Sometimes something as simple as changing the location of your cat's food bowl or litterbox can create stress.

If you suspect a change is behind your cat's loss of appetite, if possible, return things to the "old normal" and see if the situation improves. Alternatively, keep kitty's "new normal" as consistent as possible and give him a few days to adjust. Cats need to eat at least a meal a day, so if he doesn’t eat anything or goes more than two days eating substantially less food, call your veterinarian.

8. Flat ears, tucked tail (dogs) — Humans’ ears don’t change positions, and we don’t have tails, so it doesn’t occur to us to look to these appendages on our dogs for signs of stress. However, ears that are pulled or pinned back and a lowered or tucked tail are — like yawning — two more classic indicators of canine stress.

9. Feline interstitial cystitis (FIC) (cats) — FIC (inflammation of the bladder) is a complex condition that is stress related. Said another way, cats with FIC are stressed, and stressed out cats can behave like sick cats and can actually become sick as well.

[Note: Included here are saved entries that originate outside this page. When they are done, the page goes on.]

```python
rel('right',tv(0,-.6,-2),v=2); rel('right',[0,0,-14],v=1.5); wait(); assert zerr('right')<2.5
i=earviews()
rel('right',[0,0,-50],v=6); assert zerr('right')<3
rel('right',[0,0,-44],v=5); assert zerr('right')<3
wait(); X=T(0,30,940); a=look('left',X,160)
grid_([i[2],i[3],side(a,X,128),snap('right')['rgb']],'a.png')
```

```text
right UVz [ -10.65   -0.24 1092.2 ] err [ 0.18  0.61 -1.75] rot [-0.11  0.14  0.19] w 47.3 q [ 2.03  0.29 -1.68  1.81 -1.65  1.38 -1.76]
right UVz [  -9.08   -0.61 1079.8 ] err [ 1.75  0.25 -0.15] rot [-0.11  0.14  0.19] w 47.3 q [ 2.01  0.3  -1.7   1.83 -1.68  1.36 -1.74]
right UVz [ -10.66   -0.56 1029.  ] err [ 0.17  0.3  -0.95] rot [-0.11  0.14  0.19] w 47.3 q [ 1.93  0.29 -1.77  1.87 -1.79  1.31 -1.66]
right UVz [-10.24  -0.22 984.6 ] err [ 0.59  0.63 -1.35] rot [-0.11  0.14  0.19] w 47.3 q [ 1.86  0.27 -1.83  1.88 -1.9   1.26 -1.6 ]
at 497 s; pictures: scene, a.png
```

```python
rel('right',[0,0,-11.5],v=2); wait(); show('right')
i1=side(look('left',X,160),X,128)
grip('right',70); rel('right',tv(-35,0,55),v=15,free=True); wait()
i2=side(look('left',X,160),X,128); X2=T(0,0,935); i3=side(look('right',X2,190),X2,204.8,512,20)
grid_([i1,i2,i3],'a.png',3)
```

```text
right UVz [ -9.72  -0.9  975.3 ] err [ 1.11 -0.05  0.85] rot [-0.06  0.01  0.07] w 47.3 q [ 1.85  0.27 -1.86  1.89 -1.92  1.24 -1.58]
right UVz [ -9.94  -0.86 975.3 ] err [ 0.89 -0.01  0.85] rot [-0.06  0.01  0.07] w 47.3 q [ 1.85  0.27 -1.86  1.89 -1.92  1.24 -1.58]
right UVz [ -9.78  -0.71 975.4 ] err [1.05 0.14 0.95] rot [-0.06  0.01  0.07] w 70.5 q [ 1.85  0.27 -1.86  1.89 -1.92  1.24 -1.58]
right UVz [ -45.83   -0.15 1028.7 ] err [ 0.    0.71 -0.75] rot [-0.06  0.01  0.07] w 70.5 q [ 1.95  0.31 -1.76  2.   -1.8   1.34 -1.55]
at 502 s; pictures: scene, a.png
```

Antibiotics are often prescribed unnecessarily to treat FIC; however, stress reduction and environmental enrichment should always be part of the healing protocol. I think we grossly underestimate the number of pathologically bored indoor cats there are around the world.

Steps in helping a cat with FIC include creating a refuge at home (at least one non-toxic, safe, quiet and peaceful zone), engaging in lots of stress relieving play throughout the day and arranging for fear-free veterinary visits. Learn more about this common, complicated condition and recommendations for treating it here.

10. Piloerection (hair on the back stands up) (dogs) — This oddly named thing happens when your dog’s fight-or-flight stress response is triggered and releases epinephrine, causing muscles to contract that raise the hairs.